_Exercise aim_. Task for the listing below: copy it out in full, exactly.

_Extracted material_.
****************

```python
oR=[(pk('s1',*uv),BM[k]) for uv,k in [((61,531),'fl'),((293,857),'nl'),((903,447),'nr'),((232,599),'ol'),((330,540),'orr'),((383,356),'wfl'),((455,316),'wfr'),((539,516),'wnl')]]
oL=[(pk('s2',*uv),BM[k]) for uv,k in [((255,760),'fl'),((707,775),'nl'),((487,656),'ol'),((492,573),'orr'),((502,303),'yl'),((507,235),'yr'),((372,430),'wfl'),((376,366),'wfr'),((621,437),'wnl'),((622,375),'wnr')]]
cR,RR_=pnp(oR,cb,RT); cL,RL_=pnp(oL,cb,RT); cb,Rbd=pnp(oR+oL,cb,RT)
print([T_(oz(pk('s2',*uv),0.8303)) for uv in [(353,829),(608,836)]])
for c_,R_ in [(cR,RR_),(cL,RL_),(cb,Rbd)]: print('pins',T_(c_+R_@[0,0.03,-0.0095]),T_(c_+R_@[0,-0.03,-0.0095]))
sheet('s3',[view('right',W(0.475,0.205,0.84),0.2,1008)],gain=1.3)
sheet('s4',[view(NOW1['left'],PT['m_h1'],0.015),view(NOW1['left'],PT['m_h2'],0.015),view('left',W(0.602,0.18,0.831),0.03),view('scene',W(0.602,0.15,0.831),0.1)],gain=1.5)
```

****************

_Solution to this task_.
```python
oR=[(pk('s1',*uv),BM[k]) for uv,k in [((61,531),'fl'),((293,857),'nl'),((903,447),'nr'),((232,599),'ol'),((330,540),'orr'),((383,356),'wfl'),((455,316),'wfr'),((539,516),'wnl')]]
oL=[(pk('s2',*uv),BM[k]) for uv,k in [((255,760),'fl'),((707,775),'nl'),((487,656),'ol'),((492,573),'orr'),((502,303),'yl'),((507,235),'yr'),((372,430),'wfl'),((376,366),'wfr'),((621,437),'wnl'),((622,375),'wnr')]]
cR,RR_=pnp(oR,cb,RT); cL,RL_=pnp(oL,cb,RT); cb,Rbd=pnp(oR+oL,cb,RT)
print([T_(oz(pk('s2',*uv),0.8303)) for uv in [(353,829),(608,836)]])
for c_,R_ in [(cR,RR_),(cL,RL_),(cb,Rbd)]: print('pins',T_(c_+R_@[0,0.03,-0.0095]),T_(c_+R_@[0,-0.03,-0.0095]))
sheet('s3',[view('right',W(0.475,0.205,0.84),0.2,1008)],gain=1.3)
sheet('s4',[view(NOW1['left'],PT['m_h1'],0.015),view(NOW1['left'],PT['m_h2'],0.015),view('left',W(0.602,0.18,0.831),0.03),view('scene',W(0.602,0.15,0.831),0.1)],gain=1.5)
```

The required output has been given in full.